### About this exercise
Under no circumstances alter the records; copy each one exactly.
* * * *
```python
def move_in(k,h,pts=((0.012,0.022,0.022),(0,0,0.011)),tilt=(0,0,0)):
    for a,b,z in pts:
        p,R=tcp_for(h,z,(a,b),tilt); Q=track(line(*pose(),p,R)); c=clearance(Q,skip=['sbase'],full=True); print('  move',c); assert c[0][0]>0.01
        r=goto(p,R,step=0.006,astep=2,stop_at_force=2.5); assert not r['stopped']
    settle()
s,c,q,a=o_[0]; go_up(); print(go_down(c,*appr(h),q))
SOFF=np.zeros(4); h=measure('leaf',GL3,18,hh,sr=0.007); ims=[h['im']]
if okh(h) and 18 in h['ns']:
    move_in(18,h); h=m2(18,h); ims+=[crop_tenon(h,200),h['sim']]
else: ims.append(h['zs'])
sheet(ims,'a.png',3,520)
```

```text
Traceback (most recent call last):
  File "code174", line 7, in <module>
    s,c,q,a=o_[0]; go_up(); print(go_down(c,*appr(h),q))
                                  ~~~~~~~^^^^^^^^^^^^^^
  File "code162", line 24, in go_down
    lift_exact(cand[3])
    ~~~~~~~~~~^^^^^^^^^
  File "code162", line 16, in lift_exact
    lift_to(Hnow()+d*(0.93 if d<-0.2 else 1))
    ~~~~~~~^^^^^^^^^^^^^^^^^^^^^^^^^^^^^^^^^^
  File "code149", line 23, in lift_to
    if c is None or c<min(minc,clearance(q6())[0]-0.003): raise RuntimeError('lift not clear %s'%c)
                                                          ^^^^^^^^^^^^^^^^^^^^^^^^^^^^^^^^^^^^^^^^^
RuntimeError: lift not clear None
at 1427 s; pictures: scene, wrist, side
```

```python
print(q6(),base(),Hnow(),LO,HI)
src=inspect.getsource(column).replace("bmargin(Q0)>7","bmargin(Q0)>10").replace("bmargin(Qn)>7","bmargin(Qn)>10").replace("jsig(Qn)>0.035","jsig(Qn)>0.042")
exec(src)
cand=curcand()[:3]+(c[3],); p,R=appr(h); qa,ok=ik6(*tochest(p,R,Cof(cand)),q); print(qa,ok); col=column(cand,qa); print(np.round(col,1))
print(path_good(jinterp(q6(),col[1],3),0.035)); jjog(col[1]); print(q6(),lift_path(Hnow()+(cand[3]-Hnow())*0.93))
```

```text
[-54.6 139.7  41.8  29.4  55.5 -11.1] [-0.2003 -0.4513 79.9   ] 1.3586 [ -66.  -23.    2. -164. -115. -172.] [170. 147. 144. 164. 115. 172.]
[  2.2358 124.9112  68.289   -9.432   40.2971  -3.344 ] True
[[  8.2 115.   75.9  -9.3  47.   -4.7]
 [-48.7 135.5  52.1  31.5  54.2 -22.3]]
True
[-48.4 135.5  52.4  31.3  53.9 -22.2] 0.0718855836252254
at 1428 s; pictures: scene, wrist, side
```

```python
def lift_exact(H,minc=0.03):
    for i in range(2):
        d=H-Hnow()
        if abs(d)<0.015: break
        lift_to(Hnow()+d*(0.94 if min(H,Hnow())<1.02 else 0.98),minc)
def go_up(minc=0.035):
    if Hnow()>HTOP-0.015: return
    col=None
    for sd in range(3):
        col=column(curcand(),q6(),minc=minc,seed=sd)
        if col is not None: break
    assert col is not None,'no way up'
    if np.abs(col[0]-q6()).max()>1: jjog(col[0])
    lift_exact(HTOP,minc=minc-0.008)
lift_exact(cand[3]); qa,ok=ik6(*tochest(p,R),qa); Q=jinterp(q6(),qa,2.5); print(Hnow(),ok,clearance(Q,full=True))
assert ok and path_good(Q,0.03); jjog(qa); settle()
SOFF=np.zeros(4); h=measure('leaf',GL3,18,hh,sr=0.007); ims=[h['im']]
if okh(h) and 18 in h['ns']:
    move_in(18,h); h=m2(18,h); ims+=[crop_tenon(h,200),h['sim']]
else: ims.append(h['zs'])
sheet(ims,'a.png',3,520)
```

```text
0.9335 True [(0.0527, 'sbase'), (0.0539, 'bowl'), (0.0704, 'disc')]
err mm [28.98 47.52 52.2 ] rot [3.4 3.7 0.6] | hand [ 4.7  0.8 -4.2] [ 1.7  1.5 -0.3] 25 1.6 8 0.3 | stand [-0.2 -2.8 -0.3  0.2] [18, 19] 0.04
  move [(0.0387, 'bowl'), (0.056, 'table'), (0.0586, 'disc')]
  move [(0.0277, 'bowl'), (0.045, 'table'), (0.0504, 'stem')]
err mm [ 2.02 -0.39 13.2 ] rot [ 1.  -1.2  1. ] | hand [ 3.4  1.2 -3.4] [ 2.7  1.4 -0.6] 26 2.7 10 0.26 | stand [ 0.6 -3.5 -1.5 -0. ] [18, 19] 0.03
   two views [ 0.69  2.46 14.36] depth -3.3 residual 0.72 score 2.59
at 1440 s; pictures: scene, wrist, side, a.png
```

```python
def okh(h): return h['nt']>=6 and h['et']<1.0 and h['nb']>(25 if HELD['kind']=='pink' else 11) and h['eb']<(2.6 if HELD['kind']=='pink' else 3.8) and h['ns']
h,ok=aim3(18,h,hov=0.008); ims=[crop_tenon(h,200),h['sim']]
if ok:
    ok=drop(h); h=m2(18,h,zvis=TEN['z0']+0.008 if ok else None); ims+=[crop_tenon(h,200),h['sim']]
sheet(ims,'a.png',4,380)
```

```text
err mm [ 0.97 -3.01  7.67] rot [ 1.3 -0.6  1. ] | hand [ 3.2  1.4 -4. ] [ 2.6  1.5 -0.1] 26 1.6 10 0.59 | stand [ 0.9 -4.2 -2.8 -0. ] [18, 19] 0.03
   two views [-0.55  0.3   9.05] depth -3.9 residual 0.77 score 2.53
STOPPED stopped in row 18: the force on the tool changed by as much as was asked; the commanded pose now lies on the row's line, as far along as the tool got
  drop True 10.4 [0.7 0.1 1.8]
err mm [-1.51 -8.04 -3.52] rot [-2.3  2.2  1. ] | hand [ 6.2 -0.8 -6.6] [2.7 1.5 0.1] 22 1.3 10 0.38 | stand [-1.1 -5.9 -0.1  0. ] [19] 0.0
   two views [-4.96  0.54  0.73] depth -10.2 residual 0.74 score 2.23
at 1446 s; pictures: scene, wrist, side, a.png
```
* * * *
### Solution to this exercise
```python
def move_in(k,h,pts=((0.012,0.022,0.022),(0,0,0.011)),tilt=(0,0,0)):
    for a,b,z in pts:
        p,R=tcp_for(h,z,(a,b),tilt); Q=track(line(*pose(),p,R)); c=clearance(Q,skip=['sbase'],full=True); print('  move',c); assert c[0][0]>0.01
        r=goto(p,R,step=0.006,astep=2,stop_at_force=2.5); assert not r['stopped']
    settle()
s,c,q,a=o_[0]; go_up(); print(go_down(c,*appr(h),q))
SOFF=np.zeros(4); h=measure('leaf',GL3,18,hh,sr=0.007); ims=[h['im']]
if okh(h) and 18 in h['ns']:
    move_in(18,h); h=m2(18,h); ims+=[crop_tenon(h,200),h['sim']]
else: ims.append(h['zs'])
sheet(ims,'a.png',3,520)
```

```text
Traceback (most recent call last):
  File "code174", line 7, in <module>
    s,c,q,a=o_[0]; go_up(); print(go_down(c,*appr(h),q))
                                  ~~~~~~~^^^^^^^^^^^^^^
  File "code162", line 24, in go_down
    lift_exact(cand[3])
    ~~~~~~~~~~^^^^^^^^^
  File "code162", line 16, in lift_exact
    lift_to(Hnow()+d*(0.93 if d<-0.2 else 1))
    ~~~~~~~^^^^^^^^^^^^^^^^^^^^^^^^^^^^^^^^^^
  File "code149", line 23, in lift_to
    if c is None or c<min(minc,clearance(q6())[0]-0.003): raise RuntimeError('lift not clear %s'%c)
                                                          ^^^^^^^^^^^^^^^^^^^^^^^^^^^^^^^^^^^^^^^^^
RuntimeError: lift not clear None
at 1427 s; pictures: scene, wrist, side
```

```python
print(q6(),base(),Hnow(),LO,HI)
src=inspect.getsource(column).replace("bmargin(Q0)>7","bmargin(Q0)>10").replace("bmargin(Qn)>7","bmargin(Qn)>10").replace("jsig(Qn)>0.035","jsig(Qn)>0.042")
exec(src)
cand=curcand()[:3]+(c[3],); p,R=appr(h); qa,ok=ik6(*tochest(p,R,Cof(cand)),q); print(qa,ok); col=column(cand,qa); print(np.round(col,1))
print(path_good(jinterp(q6(),col[1],3),0.035)); jjog(col[1]); print(q6(),lift_path(Hnow()+(cand[3]-Hnow())*0.93))
```

```text
[-54.6 139.7  41.8  29.4  55.5 -11.1] [-0.2003 -0.4513 79.9   ] 1.3586 [ -66.  -23.    2. -164. -115. -172.] [170. 147. 144. 164. 115. 172.]
[  2.2358 124.9112  68.289   -9.432   40.2971  -3.344 ] True
[[  8.2 115.   75.9  -9.3  47.   -4.7]
 [-48.7 135.5  52.1  31.5  54.2 -22.3]]
True
[-48.4 135.5  52.4  31.3  53.9 -22.2] 0.0718855836252254
at 1428 s; pictures: scene, wrist, side
```

```python
def lift_exact(H,minc=0.03):
    for i in range(2):
        d=H-Hnow()
        if abs(d)<0.015: break
        lift_to(Hnow()+d*(0.94 if min(H,Hnow())<1.02 else 0.98),minc)
def go_up(minc=0.035):
    if Hnow()>HTOP-0.015: return
    col=None
    for sd in range(3):
        col=column(curcand(),q6(),minc=minc,seed=sd)
        if col is not None: break
    assert col is not None,'no way up'
    if np.abs(col[0]-q6()).max()>1: jjog(col[0])
    lift_exact(HTOP,minc=minc-0.008)
lift_exact(cand[3]); qa,ok=ik6(*tochest(p,R),qa); Q=jinterp(q6(),qa,2.5); print(Hnow(),ok,clearance(Q,full=True))
assert ok and path_good(Q,0.03); jjog(qa); settle()
SOFF=np.zeros(4); h=measure('leaf',GL3,18,hh,sr=0.007); ims=[h['im']]
if okh(h) and 18 in h['ns']:
    move_in(18,h); h=m2(18,h); ims+=[crop_tenon(h,200),h['sim']]
else: ims.append(h['zs'])
sheet(ims,'a.png',3,520)
```

```text
0.9335 True [(0.0527, 'sbase'), (0.0539, 'bowl'), (0.0704, 'disc')]
err mm [28.98 47.52 52.2 ] rot [3.4 3.7 0.6] | hand [ 4.7  0.8 -4.2] [ 1.7  1.5 -0.3] 25 1.6 8 0.3 | stand [-0.2 -2.8 -0.3  0.2] [18, 19] 0.04
  move [(0.0387, 'bowl'), (0.056, 'table'), (0.0586, 'disc')]
  move [(0.0277, 'bowl'), (0.045, 'table'), (0.0504, 'stem')]
err mm [ 2.02 -0.39 13.2 ] rot [ 1.  -1.2  1. ] | hand [ 3.4  1.2 -3.4] [ 2.7  1.4 -0.6] 26 2.7 10 0.26 | stand [ 0.6 -3.5 -1.5 -0. ] [18, 19] 0.03
   two views [ 0.69  2.46 14.36] depth -3.3 residual 0.72 score 2.59
at 1440 s; pictures: scene, wrist, side, a.png
```

```python
def okh(h): return h['nt']>=6 and h['et']<1.0 and h['nb']>(25 if HELD['kind']=='pink' else 11) and h['eb']<(2.6 if HELD['kind']=='pink' else 3.8) and h['ns']
h,ok=aim3(18,h,hov=0.008); ims=[crop_tenon(h,200),h['sim']]
if ok:
    ok=drop(h); h=m2(18,h,zvis=TEN['z0']+0.008 if ok else None); ims+=[crop_tenon(h,200),h['sim']]
sheet(ims,'a.png',4,380)
```

```text
err mm [ 0.97 -3.01  7.67] rot [ 1.3 -0.6  1. ] | hand [ 3.2  1.4 -4. ] [ 2.6  1.5 -0.1] 26 1.6 10 0.59 | stand [ 0.9 -4.2 -2.8 -0. ] [18, 19] 0.03
   two views [-0.55  0.3   9.05] depth -3.9 residual 0.77 score 2.53
STOPPED stopped in row 18: the force on the tool changed by as much as was asked; the commanded pose now lies on the row's line, as far along as the tool got
  drop True 10.4 [0.7 0.1 1.8]
err mm [-1.51 -8.04 -3.52] rot [-2.3  2.2  1. ] | hand [ 6.2 -0.8 -6.6] [2.7 1.5 0.1] 22 1.3 10 0.38 | stand [-1.1 -5.9 -0.1  0. ] [19] 0.0
   two views [-4.96  0.54  0.73] depth -10.2 residual 0.74 score 2.23
at 1446 s; pictures: scene, wrist, side, a.png
```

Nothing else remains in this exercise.